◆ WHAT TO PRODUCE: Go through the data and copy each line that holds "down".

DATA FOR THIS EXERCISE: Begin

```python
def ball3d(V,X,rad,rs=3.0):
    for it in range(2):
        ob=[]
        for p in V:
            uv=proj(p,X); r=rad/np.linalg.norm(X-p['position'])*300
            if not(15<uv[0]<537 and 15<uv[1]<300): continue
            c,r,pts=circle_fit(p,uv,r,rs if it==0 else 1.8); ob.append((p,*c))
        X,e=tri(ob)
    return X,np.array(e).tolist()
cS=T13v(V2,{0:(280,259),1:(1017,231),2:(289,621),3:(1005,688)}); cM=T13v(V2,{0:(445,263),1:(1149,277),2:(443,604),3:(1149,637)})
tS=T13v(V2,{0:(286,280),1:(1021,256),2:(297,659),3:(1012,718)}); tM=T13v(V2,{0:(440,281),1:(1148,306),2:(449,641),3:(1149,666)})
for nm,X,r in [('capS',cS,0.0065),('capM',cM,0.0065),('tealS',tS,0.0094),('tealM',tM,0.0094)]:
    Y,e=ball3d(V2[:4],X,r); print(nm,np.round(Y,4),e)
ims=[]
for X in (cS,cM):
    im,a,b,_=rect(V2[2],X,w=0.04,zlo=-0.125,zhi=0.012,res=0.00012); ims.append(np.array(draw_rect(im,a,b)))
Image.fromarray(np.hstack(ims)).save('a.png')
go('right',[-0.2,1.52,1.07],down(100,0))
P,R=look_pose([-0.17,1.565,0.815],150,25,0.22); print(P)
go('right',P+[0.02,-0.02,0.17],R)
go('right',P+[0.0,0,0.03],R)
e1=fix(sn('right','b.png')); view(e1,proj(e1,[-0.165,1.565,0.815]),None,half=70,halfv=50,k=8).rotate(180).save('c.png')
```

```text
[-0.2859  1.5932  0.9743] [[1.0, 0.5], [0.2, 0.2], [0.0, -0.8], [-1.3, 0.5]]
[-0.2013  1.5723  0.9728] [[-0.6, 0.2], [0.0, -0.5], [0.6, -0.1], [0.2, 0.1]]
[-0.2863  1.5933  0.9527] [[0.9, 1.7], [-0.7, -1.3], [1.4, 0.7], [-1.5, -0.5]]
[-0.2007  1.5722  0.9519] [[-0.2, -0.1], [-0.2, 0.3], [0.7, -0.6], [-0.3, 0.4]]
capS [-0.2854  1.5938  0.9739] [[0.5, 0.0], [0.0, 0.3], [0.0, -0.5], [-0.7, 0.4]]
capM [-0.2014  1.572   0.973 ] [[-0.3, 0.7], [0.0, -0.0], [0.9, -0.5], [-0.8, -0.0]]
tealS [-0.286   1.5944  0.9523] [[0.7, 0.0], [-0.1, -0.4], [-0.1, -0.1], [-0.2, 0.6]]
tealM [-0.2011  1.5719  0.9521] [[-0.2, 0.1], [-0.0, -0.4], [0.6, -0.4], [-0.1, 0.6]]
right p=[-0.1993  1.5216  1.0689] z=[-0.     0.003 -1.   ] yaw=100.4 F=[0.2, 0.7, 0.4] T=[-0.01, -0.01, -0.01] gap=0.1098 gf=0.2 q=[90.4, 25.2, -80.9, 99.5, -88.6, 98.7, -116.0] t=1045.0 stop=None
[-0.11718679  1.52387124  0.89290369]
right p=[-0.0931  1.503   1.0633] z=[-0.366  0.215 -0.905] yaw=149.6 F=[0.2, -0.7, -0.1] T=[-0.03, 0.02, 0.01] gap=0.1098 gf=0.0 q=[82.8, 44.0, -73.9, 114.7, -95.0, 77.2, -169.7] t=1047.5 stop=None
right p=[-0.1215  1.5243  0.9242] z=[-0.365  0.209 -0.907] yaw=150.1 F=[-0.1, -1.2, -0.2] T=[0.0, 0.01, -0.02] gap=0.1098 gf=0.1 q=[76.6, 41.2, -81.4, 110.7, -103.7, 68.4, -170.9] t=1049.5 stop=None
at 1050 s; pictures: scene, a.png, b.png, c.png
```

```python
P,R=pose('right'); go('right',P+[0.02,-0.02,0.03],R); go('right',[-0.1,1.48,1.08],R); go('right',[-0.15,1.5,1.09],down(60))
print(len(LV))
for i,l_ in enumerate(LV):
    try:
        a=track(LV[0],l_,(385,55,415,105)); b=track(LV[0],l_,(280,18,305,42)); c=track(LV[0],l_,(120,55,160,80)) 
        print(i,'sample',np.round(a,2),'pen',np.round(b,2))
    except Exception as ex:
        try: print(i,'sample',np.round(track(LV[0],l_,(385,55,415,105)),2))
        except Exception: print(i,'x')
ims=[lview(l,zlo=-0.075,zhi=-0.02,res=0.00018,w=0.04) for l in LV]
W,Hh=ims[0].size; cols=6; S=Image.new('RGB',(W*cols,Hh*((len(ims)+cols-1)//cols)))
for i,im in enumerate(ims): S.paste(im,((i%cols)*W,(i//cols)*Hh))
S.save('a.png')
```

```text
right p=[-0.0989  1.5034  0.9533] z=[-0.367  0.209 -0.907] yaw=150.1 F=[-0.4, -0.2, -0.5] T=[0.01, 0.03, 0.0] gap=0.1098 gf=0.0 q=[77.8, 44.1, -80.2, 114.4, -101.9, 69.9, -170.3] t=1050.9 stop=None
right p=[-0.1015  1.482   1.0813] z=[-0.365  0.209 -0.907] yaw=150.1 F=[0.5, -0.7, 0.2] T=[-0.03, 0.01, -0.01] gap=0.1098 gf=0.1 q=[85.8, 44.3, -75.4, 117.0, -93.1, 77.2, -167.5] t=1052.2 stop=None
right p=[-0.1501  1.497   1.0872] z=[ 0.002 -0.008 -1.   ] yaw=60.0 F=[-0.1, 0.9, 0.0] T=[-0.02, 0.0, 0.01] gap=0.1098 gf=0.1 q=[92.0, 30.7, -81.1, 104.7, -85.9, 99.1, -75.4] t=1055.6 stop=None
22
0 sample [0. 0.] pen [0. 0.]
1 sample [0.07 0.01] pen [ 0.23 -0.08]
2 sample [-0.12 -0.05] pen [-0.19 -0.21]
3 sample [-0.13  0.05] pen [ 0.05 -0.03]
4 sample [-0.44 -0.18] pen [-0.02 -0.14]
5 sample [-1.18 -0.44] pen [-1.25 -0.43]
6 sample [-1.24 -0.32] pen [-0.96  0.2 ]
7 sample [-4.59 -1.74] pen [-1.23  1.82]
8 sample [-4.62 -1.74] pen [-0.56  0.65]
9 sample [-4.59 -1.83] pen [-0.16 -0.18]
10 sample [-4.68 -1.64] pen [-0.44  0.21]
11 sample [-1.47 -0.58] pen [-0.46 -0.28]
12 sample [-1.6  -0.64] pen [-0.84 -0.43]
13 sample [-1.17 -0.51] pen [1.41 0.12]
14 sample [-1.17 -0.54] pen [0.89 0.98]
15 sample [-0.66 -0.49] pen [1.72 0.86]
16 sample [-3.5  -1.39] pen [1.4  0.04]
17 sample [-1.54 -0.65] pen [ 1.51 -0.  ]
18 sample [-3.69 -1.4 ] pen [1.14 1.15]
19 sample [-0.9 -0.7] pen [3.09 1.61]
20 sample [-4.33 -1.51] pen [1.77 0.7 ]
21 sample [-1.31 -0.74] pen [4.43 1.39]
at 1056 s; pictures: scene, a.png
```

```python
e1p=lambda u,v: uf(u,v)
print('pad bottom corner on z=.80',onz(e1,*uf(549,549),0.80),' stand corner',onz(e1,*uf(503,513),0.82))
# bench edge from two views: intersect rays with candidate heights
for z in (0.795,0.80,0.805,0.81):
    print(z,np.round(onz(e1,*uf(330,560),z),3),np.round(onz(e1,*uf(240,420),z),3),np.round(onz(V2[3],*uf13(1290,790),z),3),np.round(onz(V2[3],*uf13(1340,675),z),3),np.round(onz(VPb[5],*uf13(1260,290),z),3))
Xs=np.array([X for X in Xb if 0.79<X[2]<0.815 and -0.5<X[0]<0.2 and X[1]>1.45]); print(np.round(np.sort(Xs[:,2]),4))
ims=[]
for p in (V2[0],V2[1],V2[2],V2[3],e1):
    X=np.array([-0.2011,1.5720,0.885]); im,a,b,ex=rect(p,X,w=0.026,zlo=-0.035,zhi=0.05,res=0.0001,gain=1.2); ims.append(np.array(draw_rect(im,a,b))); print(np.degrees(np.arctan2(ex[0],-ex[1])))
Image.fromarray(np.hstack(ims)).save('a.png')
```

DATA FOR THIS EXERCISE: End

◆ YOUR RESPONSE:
go('right',[-0.2,1.52,1.07],down(100,0))
P,R=pose('right'); go('right',P+[0.02,-0.02,0.03],R); go('right',[-0.1,1.48,1.08],R); go('right',[-0.15,1.5,1.09],down(60))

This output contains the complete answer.